December 08, 2006
REGIONAL ECONOMIC SUMMARY
The region is expected to maintain growth projections of 5.3% for the year. Regional tourism is expected to remain strong for the rest of the year as the hurricane season has thus far remained quiet. Construction is still taking place for the Cricket World Cup 2007 (CWC) for stadiums and infrastructure. Legislation for the ICC CWC Bill – also known as the Sunset Bill – has been passed by all countries that are involved. This Bill shall regulate the passage of travel for tourists that are in the Caribbean among other issues for the CWC.
The economy of Jamaica expanded by an estimated 2.7% year-on-year (y-o-y) in the third quarter, up from 2.4% y-o-y in the second quarter. Expansion was led by Agriculture with an increase of 9.6% y-o-y with significant increases in traditional export crop such as coffee, banana and cocoa production. Mining and quarrying also experienced marginal growth based on the increase in crude bauxite production despite a fall in alumina production as a result of equipment failure at two refineries. Manufacturing dropped by 2.6% as the cigarette company of Jamaica moved operations to Trinidad. Tourist arrivals are expected to remain strong in the last quarter. Jamaica remains on course for moderate economic growth of 2.7% for 2006.
The GDP of Guyana is expected to increase by 2.5% in 2006 following a recession in 2005. The nominal fiscal surplus for the first quarter in 2006 was the second largest quarterly surplus since the second quarter of 2004 that can assist in reducing the fiscal deficit. The fiscal deficit is currently forecast at 10.5% of GDP compared to 12.4% in 2005. Guyana continues to benefit from multilateral debt relief from institutions such as the IMF, as well as grants from various aid agencies such as the Inter-American Development Bank.
Grenada’s GDP growth is forecast at 4.5% for 2006. The Eastern Caribbean Central Bank (ECCB) reported overall deceleration of economic activity in the first quarter of 2006. This deceleration was due to a considerable downturn in the construction sector y-o-y despite solid growth from the manufacturing and agricultural sectors. The IMF also revised GDP growth for 2005 upwards to 5.2% on the strength of the rebuilding efforts after Hurricane Ivan in 2004. Grenada has also resumed diplomatic relations with China in January 2006 for technical assistance in agricultural production and livestock cultivation which can lead to a positive impact on economic activity.
Trinidad and Tobago remains well on course to record 12% real GDP growth for 2006 with the continued strength in the performance of the energy sector. However, inflation has increased to 9.6% in September 2006 with core inflation at 3.9% and food prices going up by 27.4%. The ‘repo’ rate was increased to 8.0% in September 2006 to attempt to reduce spending levels. Access to consumer credit facilities have continued to decrease since the start of the year, which is an indication that consumer spending is further slowing down.

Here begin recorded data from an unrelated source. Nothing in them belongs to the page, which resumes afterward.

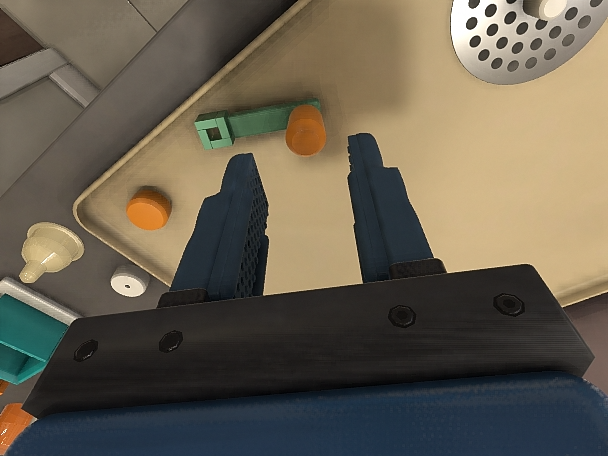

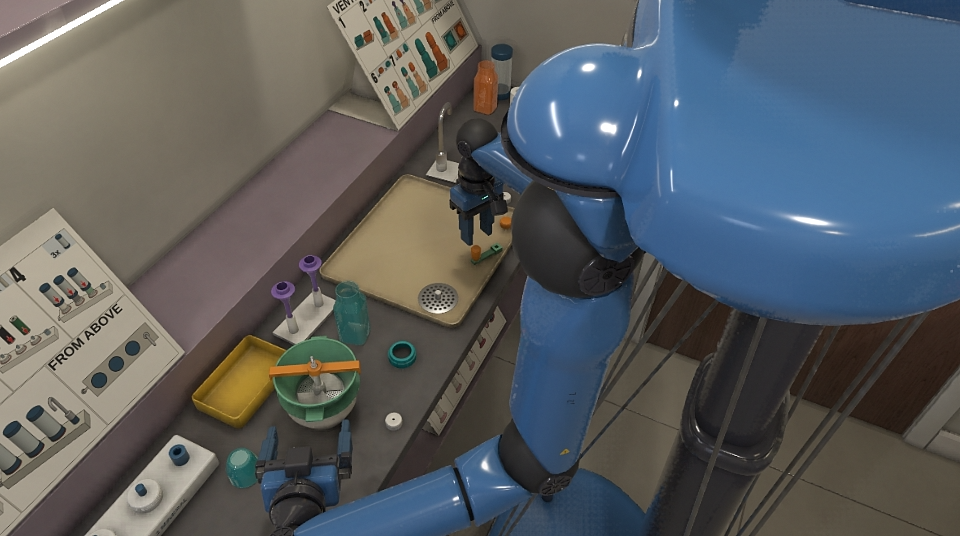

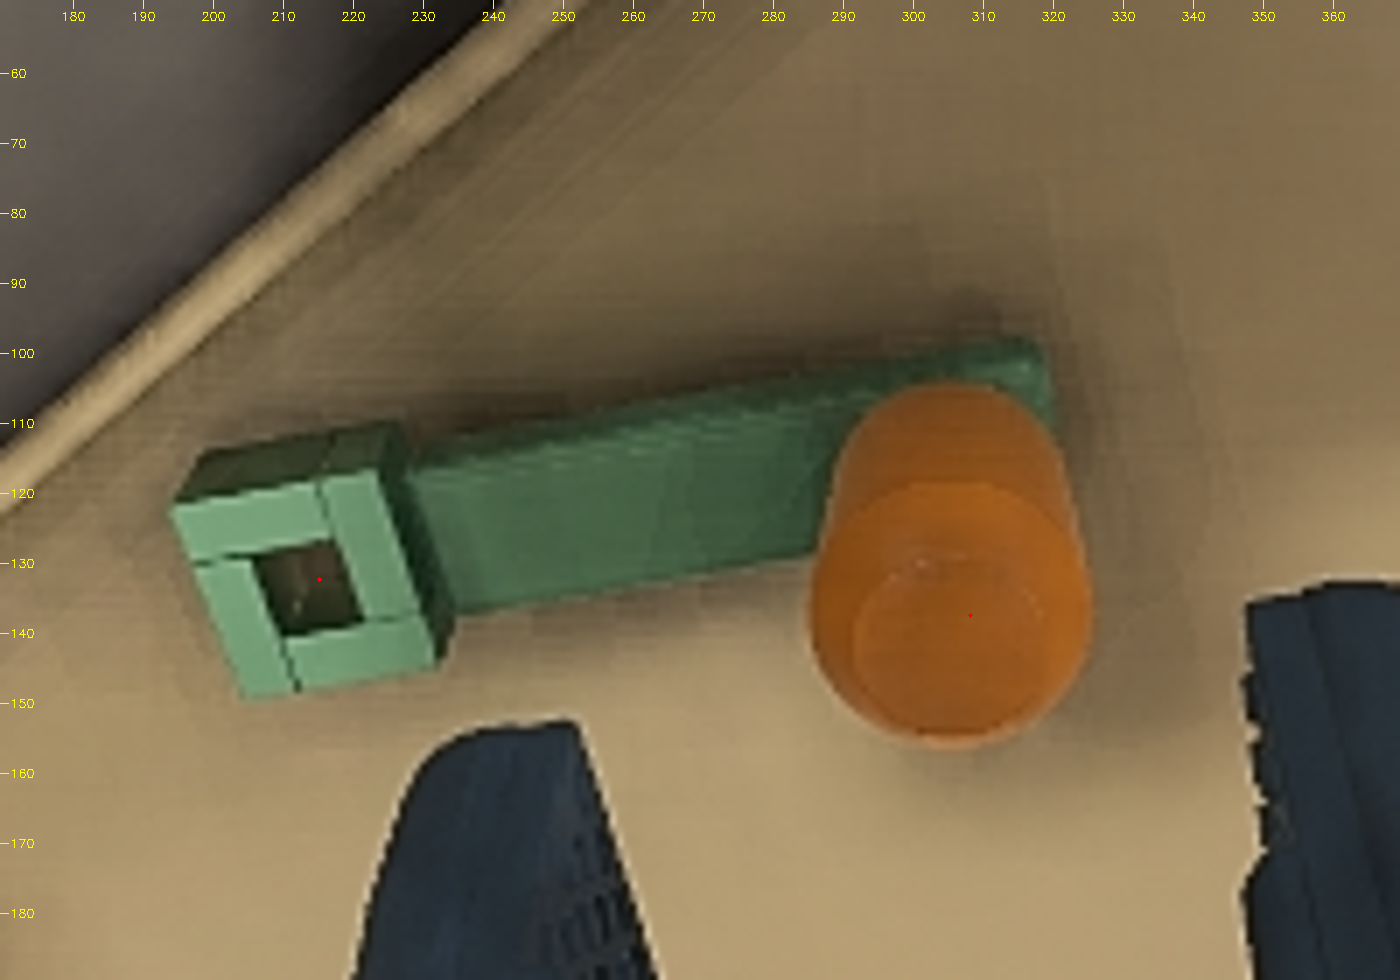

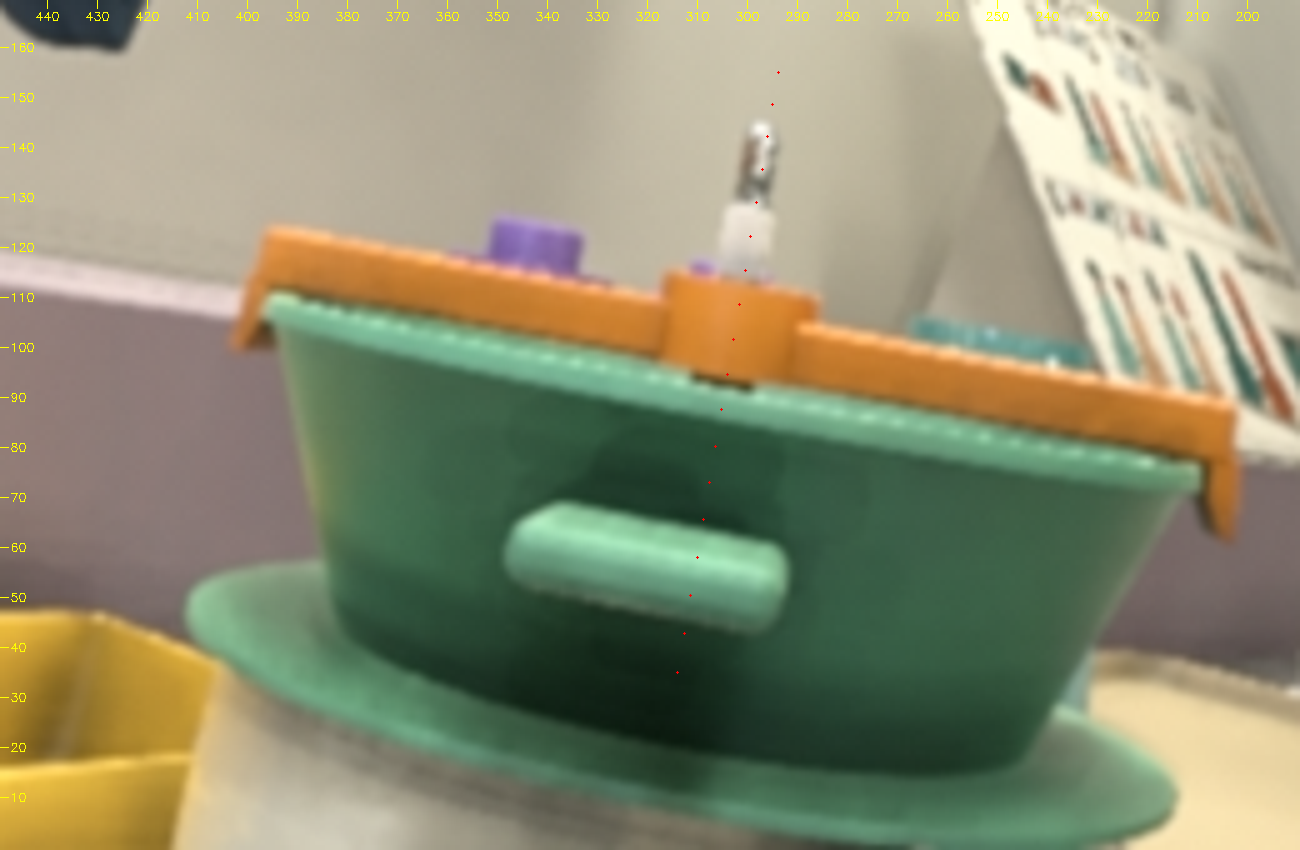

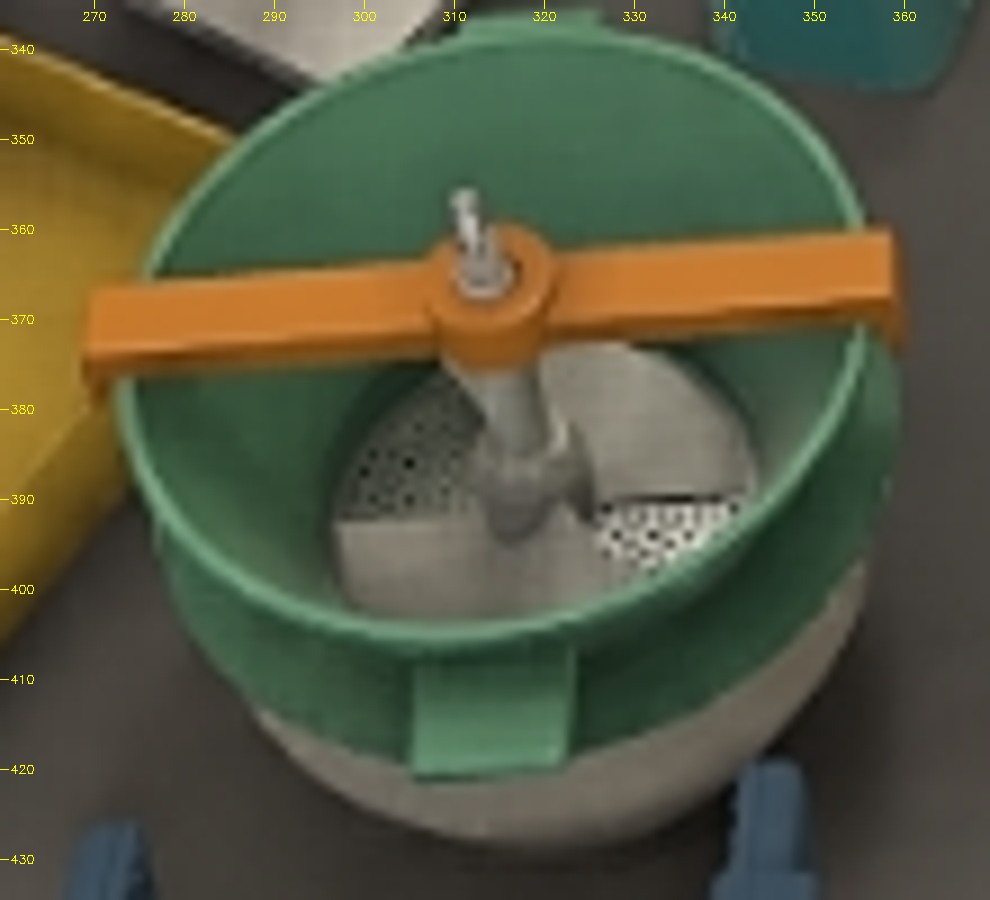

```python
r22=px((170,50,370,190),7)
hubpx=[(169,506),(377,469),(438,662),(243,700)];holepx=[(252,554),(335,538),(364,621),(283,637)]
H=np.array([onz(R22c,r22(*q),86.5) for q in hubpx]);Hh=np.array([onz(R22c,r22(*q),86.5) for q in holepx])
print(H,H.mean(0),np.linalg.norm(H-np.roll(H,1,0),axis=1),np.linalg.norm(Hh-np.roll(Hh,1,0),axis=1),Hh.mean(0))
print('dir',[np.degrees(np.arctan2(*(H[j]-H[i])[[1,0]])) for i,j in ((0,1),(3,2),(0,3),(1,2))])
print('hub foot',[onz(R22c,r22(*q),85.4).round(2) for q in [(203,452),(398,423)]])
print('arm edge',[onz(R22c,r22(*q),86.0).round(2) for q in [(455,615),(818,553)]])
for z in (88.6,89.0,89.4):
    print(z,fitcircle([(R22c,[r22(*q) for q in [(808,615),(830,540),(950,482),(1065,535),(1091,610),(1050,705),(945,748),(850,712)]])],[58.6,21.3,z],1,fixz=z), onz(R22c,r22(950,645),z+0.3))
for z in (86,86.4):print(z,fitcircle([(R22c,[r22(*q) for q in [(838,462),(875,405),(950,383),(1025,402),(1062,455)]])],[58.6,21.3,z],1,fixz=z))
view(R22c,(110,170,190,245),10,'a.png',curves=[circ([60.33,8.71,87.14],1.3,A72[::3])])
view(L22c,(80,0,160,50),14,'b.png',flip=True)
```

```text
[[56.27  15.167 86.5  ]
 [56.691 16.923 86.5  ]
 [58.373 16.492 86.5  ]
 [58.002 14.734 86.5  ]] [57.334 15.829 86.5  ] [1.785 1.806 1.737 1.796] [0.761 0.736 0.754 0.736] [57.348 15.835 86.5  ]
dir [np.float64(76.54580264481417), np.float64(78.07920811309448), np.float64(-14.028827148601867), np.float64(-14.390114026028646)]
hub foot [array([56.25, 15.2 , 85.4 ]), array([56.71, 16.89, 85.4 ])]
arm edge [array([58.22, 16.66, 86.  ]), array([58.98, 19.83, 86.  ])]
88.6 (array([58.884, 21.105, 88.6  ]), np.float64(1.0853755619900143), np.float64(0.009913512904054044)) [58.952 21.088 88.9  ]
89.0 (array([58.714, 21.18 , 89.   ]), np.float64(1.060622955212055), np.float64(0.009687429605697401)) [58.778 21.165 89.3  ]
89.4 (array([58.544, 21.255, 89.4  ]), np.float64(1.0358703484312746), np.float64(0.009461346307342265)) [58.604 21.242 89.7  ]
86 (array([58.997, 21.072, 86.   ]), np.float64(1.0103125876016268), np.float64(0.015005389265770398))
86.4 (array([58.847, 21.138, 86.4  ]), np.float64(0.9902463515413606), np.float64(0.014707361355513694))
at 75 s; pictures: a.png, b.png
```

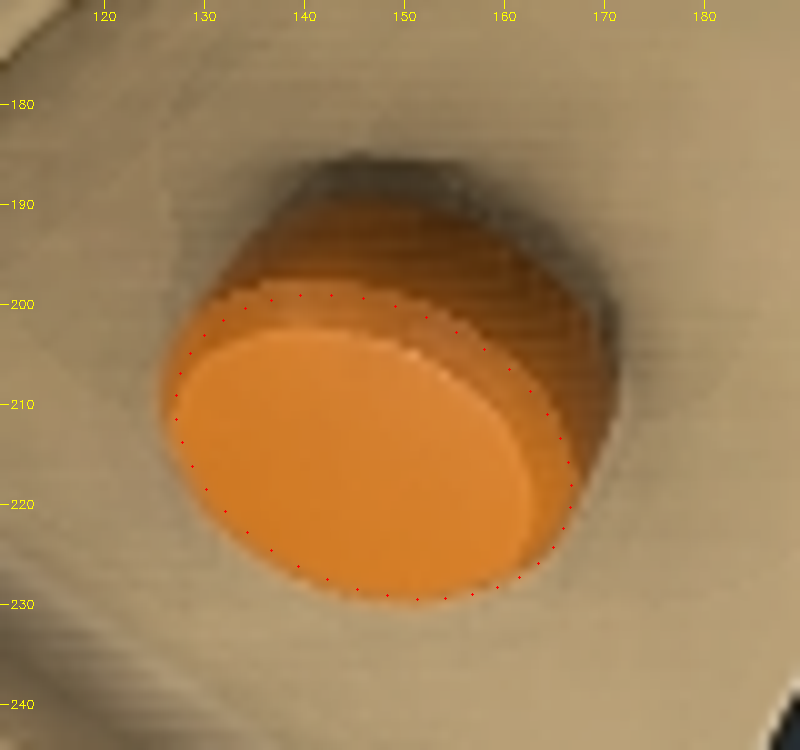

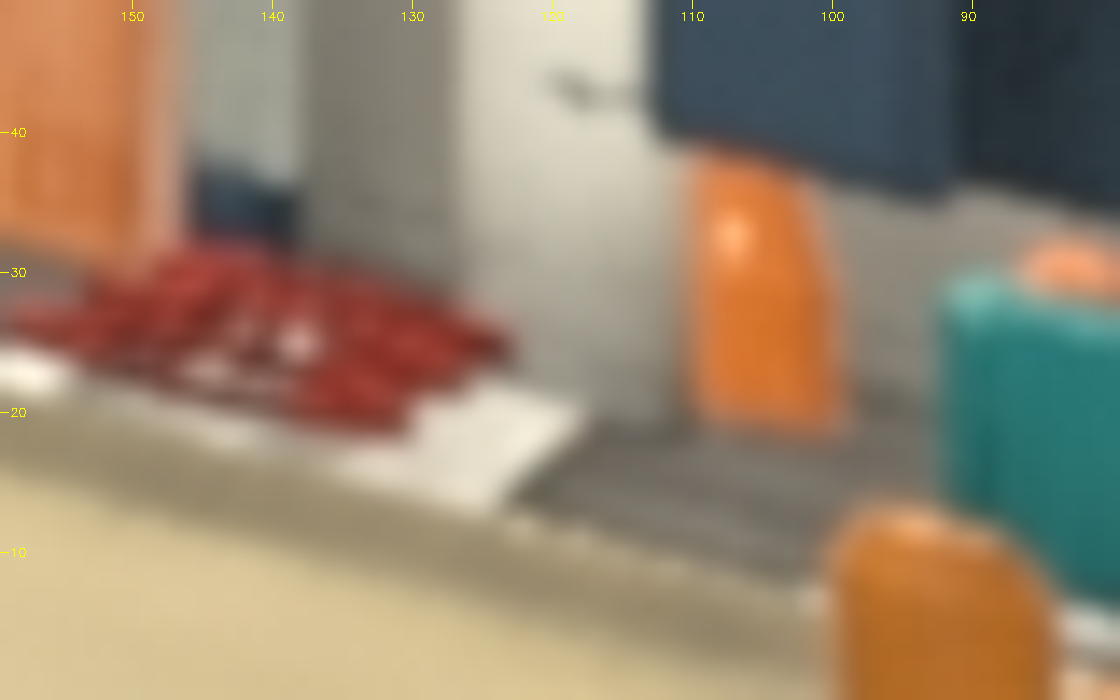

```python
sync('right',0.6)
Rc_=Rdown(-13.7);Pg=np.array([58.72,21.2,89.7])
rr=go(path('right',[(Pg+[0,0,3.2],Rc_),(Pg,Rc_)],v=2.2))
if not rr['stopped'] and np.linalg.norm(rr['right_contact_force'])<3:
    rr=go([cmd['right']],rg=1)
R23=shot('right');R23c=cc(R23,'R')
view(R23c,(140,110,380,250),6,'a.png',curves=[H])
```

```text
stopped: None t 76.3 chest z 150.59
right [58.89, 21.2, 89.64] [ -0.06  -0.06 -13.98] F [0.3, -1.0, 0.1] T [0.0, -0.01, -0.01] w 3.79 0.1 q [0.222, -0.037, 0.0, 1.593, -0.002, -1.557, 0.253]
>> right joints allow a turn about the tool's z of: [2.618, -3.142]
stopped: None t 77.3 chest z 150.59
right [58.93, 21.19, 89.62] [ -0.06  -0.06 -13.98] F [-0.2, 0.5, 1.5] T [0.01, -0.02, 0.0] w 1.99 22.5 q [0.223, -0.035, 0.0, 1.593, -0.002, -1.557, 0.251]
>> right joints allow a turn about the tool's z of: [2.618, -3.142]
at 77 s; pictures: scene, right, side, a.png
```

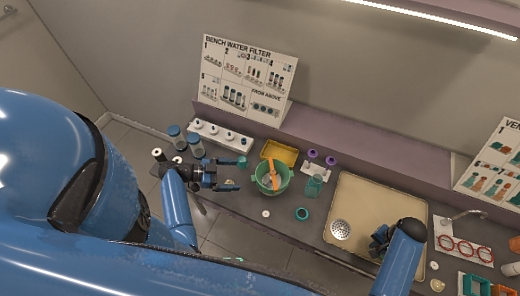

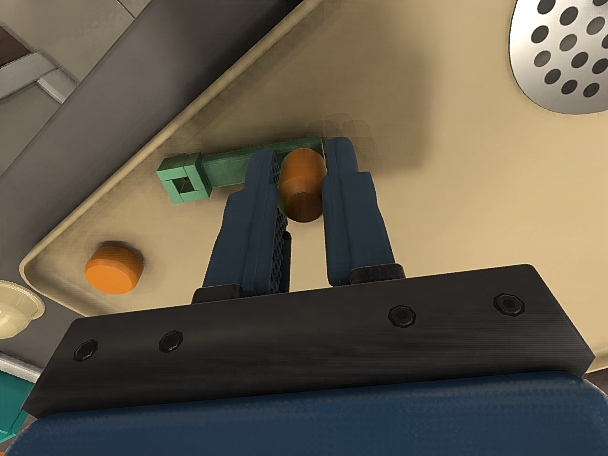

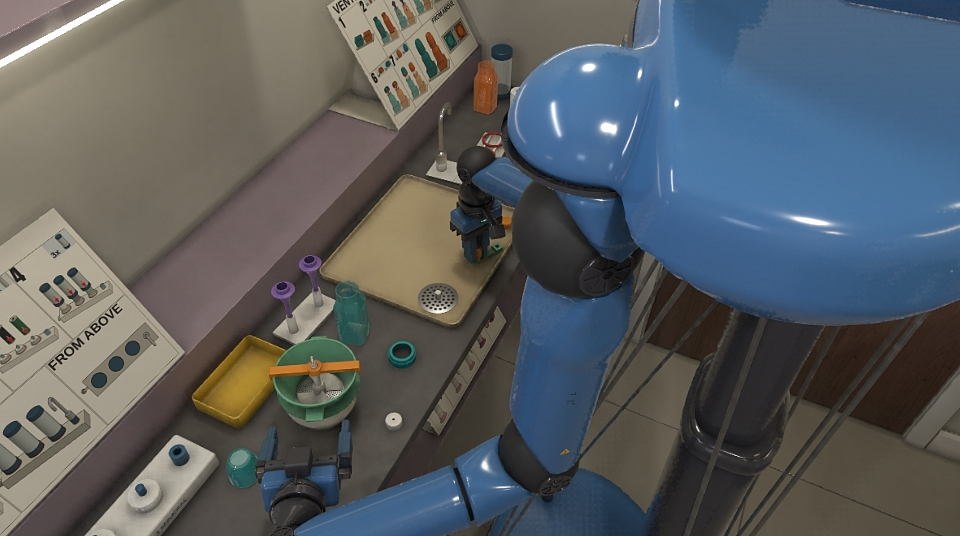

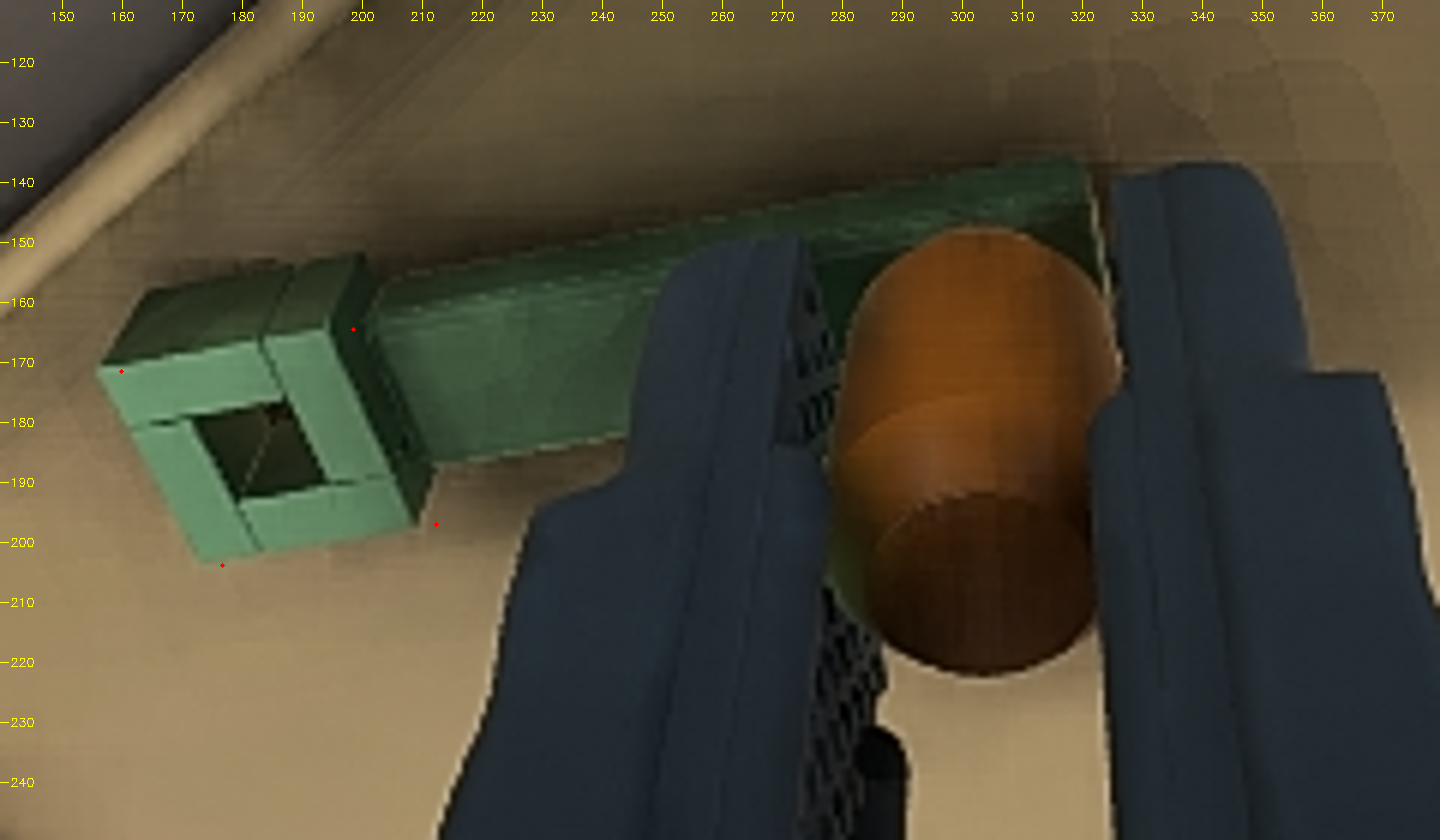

The Central Bank of Trinidad and Tobago is shifting its policy to focus on more aggressive methods of liquidity absorption. In order to improve the transmission of changes in the new bond issue as per the policy interest rate the Bank is increasing the issue of government securities to finance the non-energy deficit. It seeks to do this by expanding the list of primary dealers in order to widen participation in the open market activity and thus provide for better market determination of interest rates/
In October, Standard & Poor’s (S&P) confirmed Trinidad’s foreign currency rating at A- with a stable outlook. This investment-grade is based on strong current account and fiscal policy on the continued strength of the energy sector. However, the S&P cited concern that the economy is too reliant on the energy sector and would like to see further economic diversification and a reduction in the non-energy fiscal deficit.
A recent announcement was made that the national airline of 66 years, BWIA will be closed for business on December 31, 2006. It will be replaced by a new company, Caribbean Airlines. The closure was based on continued financial problems with sustained losses over the years. The government, which was a majority shareholder of the outgoing airline, often had to inject additional funds into the airline to compensate for the financial shortcomings.
The national budget for fiscal year 2006-07 was recently presented where the main allocations were going toward the energy sector and education. There are also intentions to improve the transportation issues in the nation. However, there is dissatisfaction with the lack of clarity in the measures to be implemented to reduce inflation and how to improve the crime situation.